2007 will be saved by... Canadian scientists who will discover a way to easily convert tap water into American beer (not too hard, there are few chemical differences, making it the easier problem to solve).
The ability to have "Beer Faucets" in every house with the installation of a small device at the local treatment plants will result in a drop in domestic violence and infidelity (men will both find their wives more attractive and have no reason to go out to bars), fix our middle east problems when the various wheat, rice, and hops harvesters are pushed into diverting their wares to be turned into biofuel that replaces all imported oil, and valuable shelf space in the local grocery stores that once held Miller and Coors will be available for use by the various hippy-juice companies, making agitators and protesters around the country suddenly feel accepted.

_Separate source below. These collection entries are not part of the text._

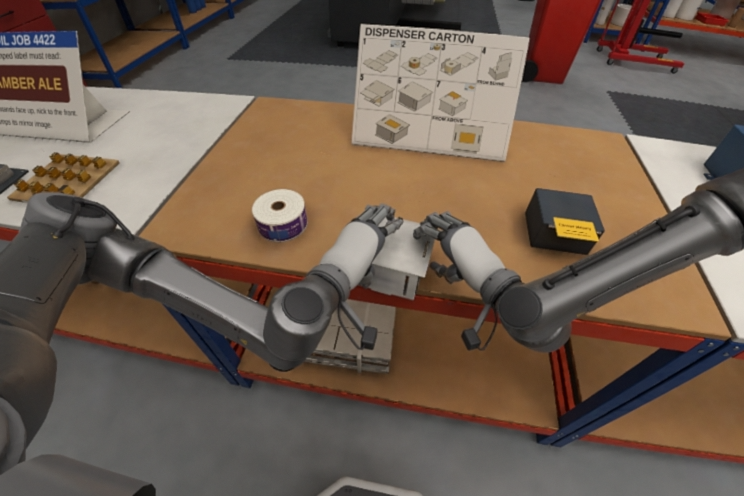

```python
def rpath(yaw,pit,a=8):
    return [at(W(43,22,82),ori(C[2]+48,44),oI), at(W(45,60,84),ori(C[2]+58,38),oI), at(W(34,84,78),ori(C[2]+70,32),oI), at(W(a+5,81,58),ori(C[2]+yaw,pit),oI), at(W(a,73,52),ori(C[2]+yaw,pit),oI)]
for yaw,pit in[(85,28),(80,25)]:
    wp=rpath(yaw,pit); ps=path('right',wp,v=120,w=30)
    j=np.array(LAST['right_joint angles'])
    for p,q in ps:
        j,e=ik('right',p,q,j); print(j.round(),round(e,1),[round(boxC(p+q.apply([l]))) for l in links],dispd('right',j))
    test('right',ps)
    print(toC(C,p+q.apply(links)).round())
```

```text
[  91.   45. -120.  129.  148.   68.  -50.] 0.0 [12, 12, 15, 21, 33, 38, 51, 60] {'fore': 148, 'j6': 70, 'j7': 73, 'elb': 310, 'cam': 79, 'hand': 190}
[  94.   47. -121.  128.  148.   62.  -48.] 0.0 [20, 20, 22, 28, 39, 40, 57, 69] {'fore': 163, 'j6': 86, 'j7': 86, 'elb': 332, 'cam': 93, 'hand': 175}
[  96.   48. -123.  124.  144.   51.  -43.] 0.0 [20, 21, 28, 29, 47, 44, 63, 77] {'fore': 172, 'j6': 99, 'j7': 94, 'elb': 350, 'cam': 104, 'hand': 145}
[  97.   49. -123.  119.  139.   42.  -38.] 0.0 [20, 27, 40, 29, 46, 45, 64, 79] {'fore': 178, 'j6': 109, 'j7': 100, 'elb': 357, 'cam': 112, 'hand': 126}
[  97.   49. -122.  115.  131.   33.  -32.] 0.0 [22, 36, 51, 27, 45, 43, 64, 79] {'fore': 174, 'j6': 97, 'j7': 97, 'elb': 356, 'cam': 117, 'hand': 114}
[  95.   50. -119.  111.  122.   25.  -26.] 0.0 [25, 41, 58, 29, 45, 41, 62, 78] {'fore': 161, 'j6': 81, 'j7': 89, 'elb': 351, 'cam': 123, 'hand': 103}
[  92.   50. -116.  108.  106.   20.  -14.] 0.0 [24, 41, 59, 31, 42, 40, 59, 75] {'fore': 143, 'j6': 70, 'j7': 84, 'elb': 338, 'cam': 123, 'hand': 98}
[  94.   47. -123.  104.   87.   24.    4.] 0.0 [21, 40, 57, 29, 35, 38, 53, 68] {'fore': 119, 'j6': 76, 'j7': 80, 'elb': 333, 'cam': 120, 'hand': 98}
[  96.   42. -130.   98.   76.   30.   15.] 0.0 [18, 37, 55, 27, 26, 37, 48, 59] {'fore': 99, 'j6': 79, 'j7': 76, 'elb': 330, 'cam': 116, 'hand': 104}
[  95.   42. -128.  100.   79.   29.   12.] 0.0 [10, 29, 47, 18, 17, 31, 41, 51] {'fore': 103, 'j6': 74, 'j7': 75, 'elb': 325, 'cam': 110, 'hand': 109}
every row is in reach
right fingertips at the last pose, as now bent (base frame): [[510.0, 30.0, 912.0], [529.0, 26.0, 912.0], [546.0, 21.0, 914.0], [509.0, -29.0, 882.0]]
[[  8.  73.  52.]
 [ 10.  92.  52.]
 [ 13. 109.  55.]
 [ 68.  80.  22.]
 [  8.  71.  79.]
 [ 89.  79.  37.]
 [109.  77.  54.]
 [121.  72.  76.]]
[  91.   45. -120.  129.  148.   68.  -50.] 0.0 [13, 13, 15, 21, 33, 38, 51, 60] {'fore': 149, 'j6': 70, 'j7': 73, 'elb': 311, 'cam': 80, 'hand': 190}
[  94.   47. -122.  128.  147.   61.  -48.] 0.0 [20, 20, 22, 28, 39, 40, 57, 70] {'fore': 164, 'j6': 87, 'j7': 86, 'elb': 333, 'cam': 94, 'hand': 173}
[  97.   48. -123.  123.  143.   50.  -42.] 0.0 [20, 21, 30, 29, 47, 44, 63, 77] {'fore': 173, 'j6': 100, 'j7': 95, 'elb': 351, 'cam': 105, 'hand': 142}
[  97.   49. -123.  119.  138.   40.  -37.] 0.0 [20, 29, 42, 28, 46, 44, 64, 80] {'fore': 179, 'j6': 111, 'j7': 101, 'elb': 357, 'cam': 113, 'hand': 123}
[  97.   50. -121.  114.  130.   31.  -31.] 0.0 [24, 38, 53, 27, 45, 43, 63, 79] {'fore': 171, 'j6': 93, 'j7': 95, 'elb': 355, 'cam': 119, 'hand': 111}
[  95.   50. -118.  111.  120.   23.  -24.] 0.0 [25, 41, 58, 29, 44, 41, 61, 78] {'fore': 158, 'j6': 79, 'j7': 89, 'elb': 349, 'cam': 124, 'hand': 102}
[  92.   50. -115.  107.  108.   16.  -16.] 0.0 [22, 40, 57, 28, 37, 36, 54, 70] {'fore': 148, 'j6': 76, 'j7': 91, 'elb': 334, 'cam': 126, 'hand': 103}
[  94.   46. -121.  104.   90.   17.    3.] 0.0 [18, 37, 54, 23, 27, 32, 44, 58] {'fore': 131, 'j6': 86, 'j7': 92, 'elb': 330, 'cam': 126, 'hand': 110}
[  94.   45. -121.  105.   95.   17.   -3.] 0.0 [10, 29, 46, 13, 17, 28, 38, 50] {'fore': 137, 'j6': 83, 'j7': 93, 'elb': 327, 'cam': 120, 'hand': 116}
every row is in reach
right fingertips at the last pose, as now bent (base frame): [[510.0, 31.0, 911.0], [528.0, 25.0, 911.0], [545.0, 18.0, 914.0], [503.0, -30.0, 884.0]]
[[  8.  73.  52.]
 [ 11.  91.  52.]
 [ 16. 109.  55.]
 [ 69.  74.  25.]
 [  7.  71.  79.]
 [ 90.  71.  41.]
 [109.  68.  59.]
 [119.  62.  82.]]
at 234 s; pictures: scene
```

Our president will "loosen up" and withdraw troops, and the various terrorist supporting economies will collapse in on themselves by the sudden loss in demand for their product and will beg for us to deploy back so we can continue to support their local stores. We will decline, and the Middle East will reformat itself as a nice tourist destination.
Dogs and cats will, in the spirit of cooperation, sign a peace accord, the sun will come out just a little more often, and the streets will be filled with the sounds of laughing children playing stick ball and hopscotch while evading weaving cars piloted by buzzed drivers coming home from a relaxing day of well hydrated Air Traffic Control.